她的语气更柔了,带着一种长辈对晚辈的心疼。
"他在咱们王府休养了这些日子,伤也好得差不多了。那孩子拼着一条命只为给咱们送信,这份恩情咱们不能忘。"
老太妃的手在拐杖上攥紧了一瞬,又松开。
她看着萧尘。
"他也到了该回去的时候了,柳尚书在京城也惦记着他。"
老太妃说到这里,微微停顿了一下。
"还有那孩子在咱们王府养伤的时候,红袖一直照顾他。你也看在眼里了。两个年轻人……"
老太妃没把话说透,嘴角却浮起一丝极淡的、如释重负的笑意。
萧尘的嘴角也不由自主地微微上扬。他当然看在眼里。
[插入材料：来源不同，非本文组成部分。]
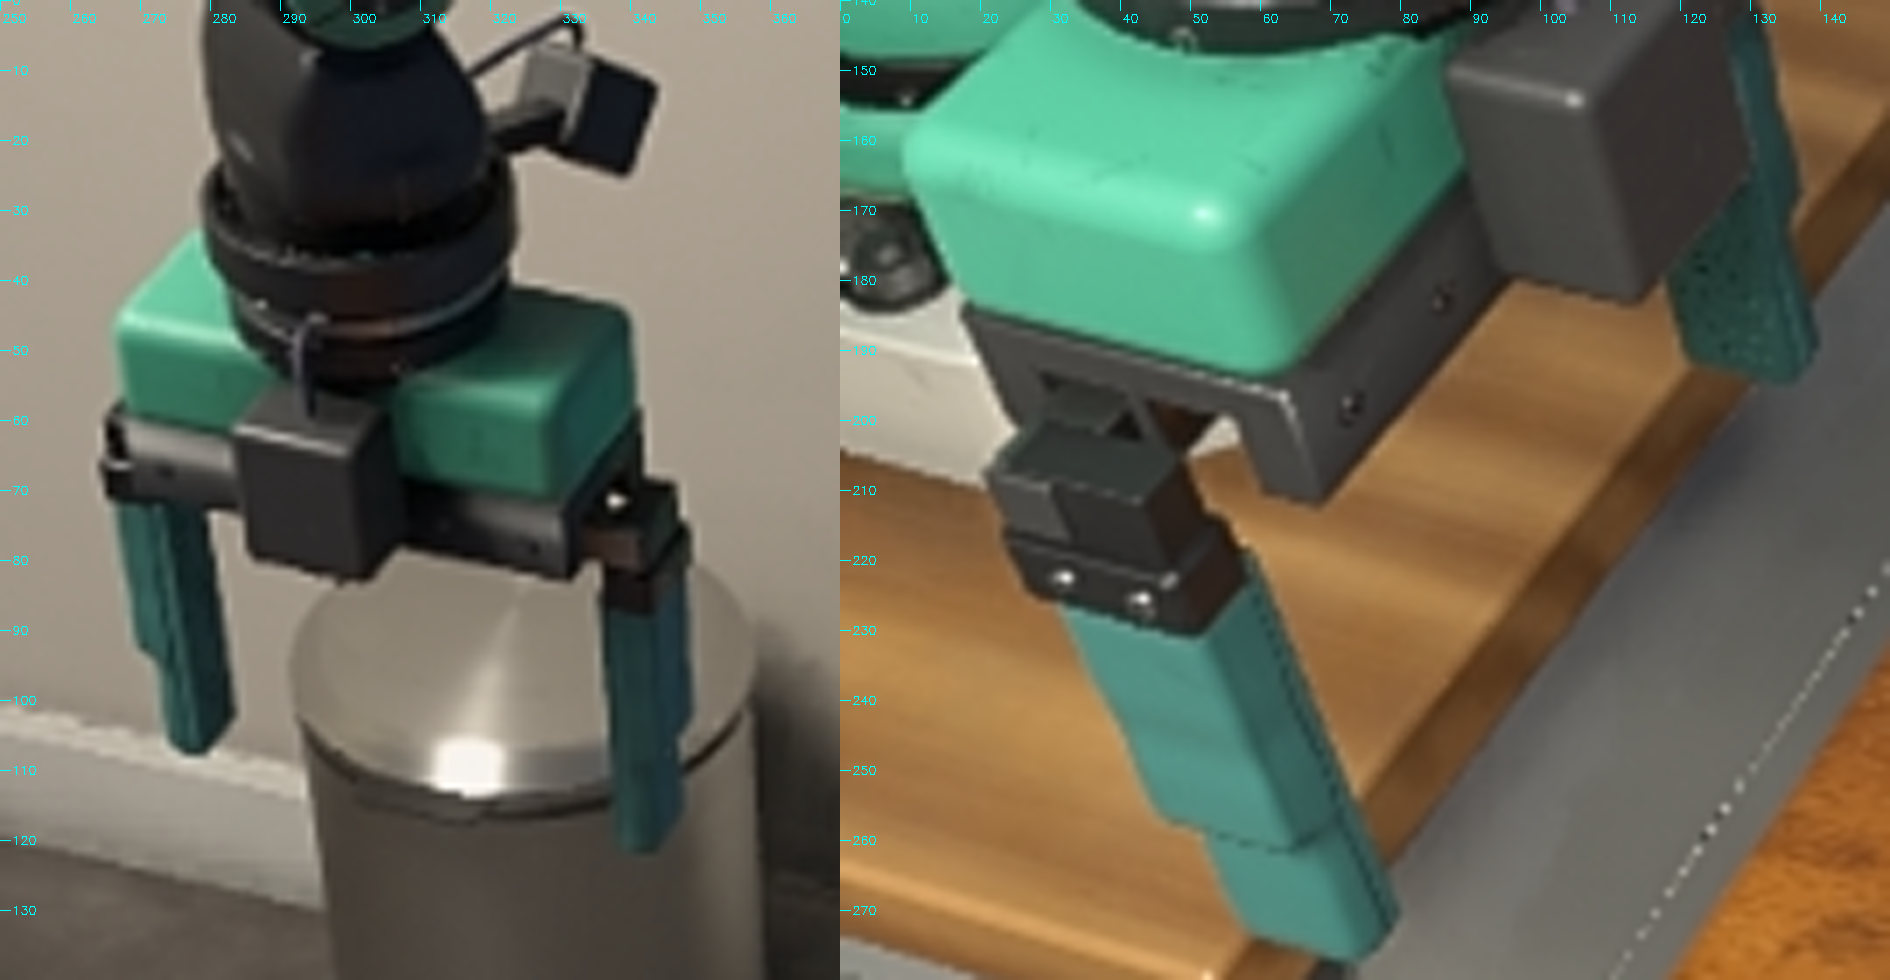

他不止一次看到柳安那小子,明明前一天还能在院子里生龙活虎地练拳,可只要一看到红袖端着药碗过来,立刻就扶着腰,龇牙咧嘴地喊疼,走路非要装出一瘸一拐的样子,就为了让红袖能多搀他两步。而红袖也总是红着脸,嘴上嗔怪着,手上的动作却温柔得能化开冰雪。
萧府上下都看在眼里,憋着笑不说破,享受着这乱世里难得的一抹暖色。
"回去了,好好谢谢柳尚书。也替我跟他说一声——他的侄子,咱们萧家没亏待。"
"孙儿明白。会把柳安平平安安送回柳府的。"
这些安排,都是家人之间最朴素的情分。没有算计,没有权衡,只有一个做了半辈子当家人的老太妃,在送孙子赴险之前,替身边每一个孩子都想好了退路和归处。
然而,老太妃接下来的话,却让萧尘第一次露出了困惑的神情。她脸上的温情渐渐敛去,重新变得肃穆,甚至带上了一丝连萧尘都看不懂的复杂。
"最后,"老太妃顿了很久,仿佛在做一个艰难的决定,最终还是缓缓开口,"再带上你八嫂。"